Vittoria non semplice e titolo WBC Silver in Italia
Con un verdetto giusto anche nelle sue dimensioni Michael Magnesi batte ai punti il francese Khalil El Hadri e gli strappa dalle mani il titolo Silver della sigla WBC dei pesi superpiuma, un titolo che ha l'importanza che ha ma che porta qualcosina comunque nel nostro Paese e che in ogni caso a Magnesi era sfuggito in modo drammatico un anno fa contro il giapponese Masanori Rikiishi. Diciamo che è un titolo che potrebbe aprire qualche porta per qualcosa di più importante. Soprattutto questo match di Valmontone ha dimostrato che Magnesi ha superato quella brutta botta, cosa che non era certa.
Probabilmente El Hadri non vale il giapponese ma è un pugile comunque rispettabile che si è fatto valere e ha meritato gli applausi tributatigli. Magnesi dal canto suo è stato un po' il solito, un pugile che va guidato con redini sicure, ha un maestro che lo fa anche se non dovrebbe permettere che altre voci si sovrappongano alla sua. Il laziale è partito come se avesse dovuto combattere sui 4 round, El Hadri non se l'aspettava, ha incassato qualche corto gancio e ci ha messo qualche minuto per entrare nel match. Quando lo ha fatto, dal 2° round, sono cominciati i pericoli perché il francese è un buon incontrista, ha messo a segno buoni ganci destri e montanti, colpi di traiettoria corta anche abbastanza pericolosi.

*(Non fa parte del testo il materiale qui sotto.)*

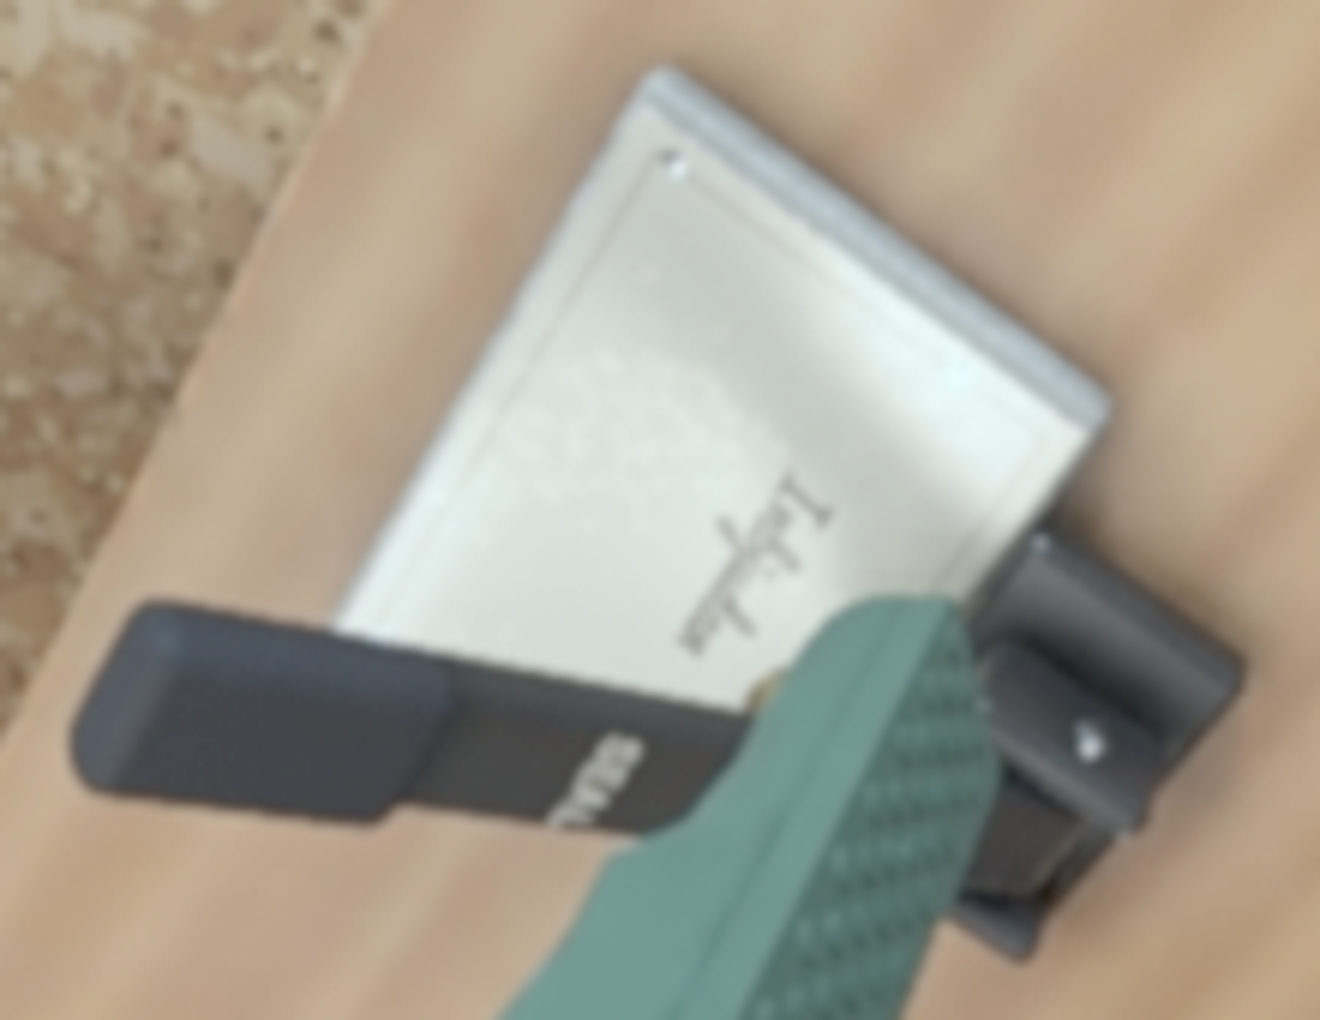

Magnesi è un uomo che combatte sempre sul piede avanti ma che a volte fa prevalere la voglia di strafare su un ragionamento più proficuo. Quando ha dato retta all'angolo, che gli raccomandava pochi colpi, uno-due, e una attenta difesa, le cose sono andate bene, quando si è lasciato prendere dalla foga un po' meno perché si esponeva ai colpi altrui. Per sua fortuna ha saputo finalmente ascoltare il suo Maestro procurandosi quel vantaggio che lo ha messo abbastanza al sicuro, portando più colpi dell'avversario e usando il clinch quando diventava necessario.
La stupidissima regola del WBC che consente di informare il pubblico, ma anche ovviamente i pugili, della situazione dei cartellini gli ha fatto correre qualche rischio. Infatti a fine nona ripresa è stato comunicato il punteggio totale delle prime otto e il francese ha capito che avrebbe perso il titolo. Infatti è uscito dall'angolo al 10° round come un indemoniato. Magnesi è stato sufficientemente accorto da non cadere troppo nella tentazione pericolosa dello scambio a viso aperto, correndo un vero rischio solo all'inizio dell'undicesima ripresa, ma certo il forcing del francese ha un po' riequilibrato le cose.
I cartellini finali sono stati due 115-113 a favore di Magnesi e un 116-113 sempre a favore del nostro pugile. Risultato come dicevamo giusto e non troppo punitivo per il francese e che rilancia la carriera di Magnesi.